Introduction: Spinal muscular atrophy (SMA) is a degenerative neuromuscular disorder long recognized as the most common genetic cause of infantile mortality described so far. However, the emergence of some innovative therapies, such as nusinersen and onasemnogene abeparvovec (AVXS-101), have made it possible to change the disease course of SMA.
Methods: In this study, five SMA type 1 and one SMA type 2 patients who received AVXS-101 were enrolled (7-24 months of age when administered). They were all previously treated with nusinersen, 4-5 times including loading doses, but stopped nusinersen maintenance after injection of AVXS-101. Patients were regularly followed up with laboratory tests and functional assessments after administration.

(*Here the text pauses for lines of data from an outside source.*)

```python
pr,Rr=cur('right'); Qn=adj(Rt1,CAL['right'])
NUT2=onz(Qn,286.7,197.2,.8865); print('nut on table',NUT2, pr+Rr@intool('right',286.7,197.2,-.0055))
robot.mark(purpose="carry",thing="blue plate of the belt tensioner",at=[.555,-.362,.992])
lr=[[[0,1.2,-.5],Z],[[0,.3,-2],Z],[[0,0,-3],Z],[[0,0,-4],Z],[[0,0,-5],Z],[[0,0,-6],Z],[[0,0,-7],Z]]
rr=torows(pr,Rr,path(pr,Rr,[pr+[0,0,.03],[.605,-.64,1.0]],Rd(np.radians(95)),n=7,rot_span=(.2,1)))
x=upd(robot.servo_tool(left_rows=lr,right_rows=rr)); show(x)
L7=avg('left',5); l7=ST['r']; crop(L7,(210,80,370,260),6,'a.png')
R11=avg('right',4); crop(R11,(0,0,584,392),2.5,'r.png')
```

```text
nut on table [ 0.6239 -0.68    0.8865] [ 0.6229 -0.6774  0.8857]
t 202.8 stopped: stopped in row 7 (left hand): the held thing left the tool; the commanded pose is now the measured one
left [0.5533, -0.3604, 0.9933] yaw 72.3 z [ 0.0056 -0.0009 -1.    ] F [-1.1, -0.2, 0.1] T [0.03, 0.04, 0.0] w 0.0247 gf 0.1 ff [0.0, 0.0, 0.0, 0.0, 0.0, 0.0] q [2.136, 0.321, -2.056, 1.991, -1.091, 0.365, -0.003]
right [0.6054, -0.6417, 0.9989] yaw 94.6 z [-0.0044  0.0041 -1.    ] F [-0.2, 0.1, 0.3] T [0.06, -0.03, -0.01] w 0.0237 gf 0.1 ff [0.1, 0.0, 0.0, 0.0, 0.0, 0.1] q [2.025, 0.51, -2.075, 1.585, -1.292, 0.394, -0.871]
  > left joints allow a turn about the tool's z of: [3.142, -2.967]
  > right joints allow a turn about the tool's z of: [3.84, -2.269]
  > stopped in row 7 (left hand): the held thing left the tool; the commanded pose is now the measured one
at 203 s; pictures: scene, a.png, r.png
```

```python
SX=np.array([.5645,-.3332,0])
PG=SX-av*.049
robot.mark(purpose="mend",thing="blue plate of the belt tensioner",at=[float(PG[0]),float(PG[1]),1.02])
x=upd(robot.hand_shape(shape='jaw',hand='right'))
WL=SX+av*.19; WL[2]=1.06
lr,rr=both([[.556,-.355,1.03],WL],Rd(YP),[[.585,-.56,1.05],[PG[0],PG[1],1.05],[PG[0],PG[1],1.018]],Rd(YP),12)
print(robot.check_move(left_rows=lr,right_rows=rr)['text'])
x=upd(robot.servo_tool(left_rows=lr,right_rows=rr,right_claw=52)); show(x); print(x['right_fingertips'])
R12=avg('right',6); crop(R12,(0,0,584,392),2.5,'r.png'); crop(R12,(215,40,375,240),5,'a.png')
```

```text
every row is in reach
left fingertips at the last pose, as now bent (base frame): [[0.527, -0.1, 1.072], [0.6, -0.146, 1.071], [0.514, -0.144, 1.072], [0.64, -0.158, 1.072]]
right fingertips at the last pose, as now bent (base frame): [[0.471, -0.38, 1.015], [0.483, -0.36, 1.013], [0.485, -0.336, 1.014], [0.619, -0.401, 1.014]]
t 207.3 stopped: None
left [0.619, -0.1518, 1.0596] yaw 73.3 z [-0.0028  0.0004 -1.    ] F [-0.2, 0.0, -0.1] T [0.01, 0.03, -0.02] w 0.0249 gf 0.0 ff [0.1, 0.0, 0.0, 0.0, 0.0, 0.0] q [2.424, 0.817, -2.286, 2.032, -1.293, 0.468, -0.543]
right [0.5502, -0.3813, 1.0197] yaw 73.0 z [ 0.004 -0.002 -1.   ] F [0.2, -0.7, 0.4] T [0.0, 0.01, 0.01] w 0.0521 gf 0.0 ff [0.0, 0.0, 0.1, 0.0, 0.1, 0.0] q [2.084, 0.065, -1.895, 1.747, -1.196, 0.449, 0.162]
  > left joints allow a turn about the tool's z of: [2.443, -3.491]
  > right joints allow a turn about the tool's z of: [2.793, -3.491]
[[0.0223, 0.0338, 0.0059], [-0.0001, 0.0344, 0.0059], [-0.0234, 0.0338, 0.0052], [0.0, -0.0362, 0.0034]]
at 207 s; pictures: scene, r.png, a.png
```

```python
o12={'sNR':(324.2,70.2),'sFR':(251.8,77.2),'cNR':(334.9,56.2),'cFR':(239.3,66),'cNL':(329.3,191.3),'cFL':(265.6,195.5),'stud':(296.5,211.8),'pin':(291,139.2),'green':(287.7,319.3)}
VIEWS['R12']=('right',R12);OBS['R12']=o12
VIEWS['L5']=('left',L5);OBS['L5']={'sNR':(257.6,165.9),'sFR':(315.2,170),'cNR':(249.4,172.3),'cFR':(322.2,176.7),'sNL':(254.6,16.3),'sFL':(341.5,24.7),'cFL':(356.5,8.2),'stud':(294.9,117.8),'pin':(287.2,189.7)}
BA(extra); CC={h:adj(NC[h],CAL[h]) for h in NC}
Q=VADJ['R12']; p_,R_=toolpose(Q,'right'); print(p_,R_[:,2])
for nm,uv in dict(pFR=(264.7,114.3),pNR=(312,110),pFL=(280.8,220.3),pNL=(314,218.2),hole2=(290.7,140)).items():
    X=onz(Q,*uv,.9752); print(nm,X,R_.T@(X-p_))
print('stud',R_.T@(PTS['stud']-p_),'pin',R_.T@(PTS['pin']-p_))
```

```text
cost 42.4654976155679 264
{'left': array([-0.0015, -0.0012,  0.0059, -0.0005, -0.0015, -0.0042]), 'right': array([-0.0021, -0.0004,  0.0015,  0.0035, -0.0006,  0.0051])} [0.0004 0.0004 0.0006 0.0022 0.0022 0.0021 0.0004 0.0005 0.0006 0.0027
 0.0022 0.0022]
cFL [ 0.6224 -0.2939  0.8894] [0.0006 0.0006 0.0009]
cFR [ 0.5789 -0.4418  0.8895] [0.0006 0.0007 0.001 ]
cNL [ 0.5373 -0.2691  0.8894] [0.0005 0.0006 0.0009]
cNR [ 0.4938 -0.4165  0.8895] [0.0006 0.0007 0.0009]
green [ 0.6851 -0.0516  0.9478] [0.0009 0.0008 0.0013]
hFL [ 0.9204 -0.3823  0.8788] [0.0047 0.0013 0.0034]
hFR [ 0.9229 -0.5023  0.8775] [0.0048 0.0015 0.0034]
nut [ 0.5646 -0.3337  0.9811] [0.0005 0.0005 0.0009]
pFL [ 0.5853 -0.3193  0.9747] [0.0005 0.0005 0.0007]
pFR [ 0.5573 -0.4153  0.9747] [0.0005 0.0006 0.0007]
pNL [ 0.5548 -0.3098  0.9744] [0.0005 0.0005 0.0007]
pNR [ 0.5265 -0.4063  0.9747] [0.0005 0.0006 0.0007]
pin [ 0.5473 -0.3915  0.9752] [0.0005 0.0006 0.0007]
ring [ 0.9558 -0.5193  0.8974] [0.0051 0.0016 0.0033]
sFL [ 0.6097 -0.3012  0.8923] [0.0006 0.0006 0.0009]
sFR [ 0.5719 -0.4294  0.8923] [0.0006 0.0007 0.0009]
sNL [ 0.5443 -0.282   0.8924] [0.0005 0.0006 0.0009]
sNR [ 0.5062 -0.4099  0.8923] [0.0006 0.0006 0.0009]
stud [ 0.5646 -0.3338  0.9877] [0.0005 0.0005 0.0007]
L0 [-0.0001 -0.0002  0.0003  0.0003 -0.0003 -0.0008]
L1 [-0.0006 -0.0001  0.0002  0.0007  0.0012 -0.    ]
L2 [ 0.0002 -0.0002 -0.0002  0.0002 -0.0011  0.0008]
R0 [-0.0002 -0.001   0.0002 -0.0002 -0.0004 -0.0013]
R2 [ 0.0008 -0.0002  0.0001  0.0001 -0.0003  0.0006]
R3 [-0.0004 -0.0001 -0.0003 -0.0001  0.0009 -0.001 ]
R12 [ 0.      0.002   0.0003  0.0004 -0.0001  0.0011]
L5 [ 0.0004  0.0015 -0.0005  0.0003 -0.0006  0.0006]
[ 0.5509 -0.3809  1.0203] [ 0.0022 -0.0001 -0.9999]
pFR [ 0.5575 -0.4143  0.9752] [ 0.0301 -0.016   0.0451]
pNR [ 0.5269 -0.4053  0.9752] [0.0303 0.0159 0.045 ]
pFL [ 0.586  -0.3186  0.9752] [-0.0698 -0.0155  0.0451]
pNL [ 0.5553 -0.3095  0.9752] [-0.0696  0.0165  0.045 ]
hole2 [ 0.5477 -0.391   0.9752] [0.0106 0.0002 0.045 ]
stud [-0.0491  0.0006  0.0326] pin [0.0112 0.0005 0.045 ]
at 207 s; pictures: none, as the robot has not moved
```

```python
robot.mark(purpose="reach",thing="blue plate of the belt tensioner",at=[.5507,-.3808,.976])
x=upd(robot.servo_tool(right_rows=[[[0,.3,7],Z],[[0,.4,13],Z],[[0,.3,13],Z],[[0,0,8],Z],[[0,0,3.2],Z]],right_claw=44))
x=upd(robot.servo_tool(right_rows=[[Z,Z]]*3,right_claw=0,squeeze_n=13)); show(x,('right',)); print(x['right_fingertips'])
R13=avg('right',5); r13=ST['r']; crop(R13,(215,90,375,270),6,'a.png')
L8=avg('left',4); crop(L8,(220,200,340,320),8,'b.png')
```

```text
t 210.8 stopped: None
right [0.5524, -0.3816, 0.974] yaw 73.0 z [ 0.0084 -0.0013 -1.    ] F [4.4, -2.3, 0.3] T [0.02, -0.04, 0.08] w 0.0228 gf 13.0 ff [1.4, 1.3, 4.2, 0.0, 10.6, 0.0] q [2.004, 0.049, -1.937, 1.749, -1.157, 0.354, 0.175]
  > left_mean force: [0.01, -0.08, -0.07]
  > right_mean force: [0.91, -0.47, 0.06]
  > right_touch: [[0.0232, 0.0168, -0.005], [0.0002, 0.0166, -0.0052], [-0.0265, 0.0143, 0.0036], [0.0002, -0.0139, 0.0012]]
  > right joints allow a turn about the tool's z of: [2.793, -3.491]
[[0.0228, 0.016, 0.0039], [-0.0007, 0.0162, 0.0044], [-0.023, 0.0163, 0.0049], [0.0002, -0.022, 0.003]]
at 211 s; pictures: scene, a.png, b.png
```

Results: Liver enzymes (aspartate aminotransferase, alanine aminotransferase, and gamma-glutamyl transferase) and monocyte count tended to be elevated but normalized after several weeks. Platelets and white blood cells were transiently decreased for a few weeks after injection. Prolonged elevation of liver enzymes was associated with steroid tapering earlier than 1 month post treatment. During the follow-up period (ranging from 5 to 17 months after injection), all patients showed improved motor function and there was no case of mortality or requirement for permanent ventilatory support. For one patient, use of bilevel positive airway pressure could be reduced from 16 h to 8 h a day during sleep at 6 months post treatment.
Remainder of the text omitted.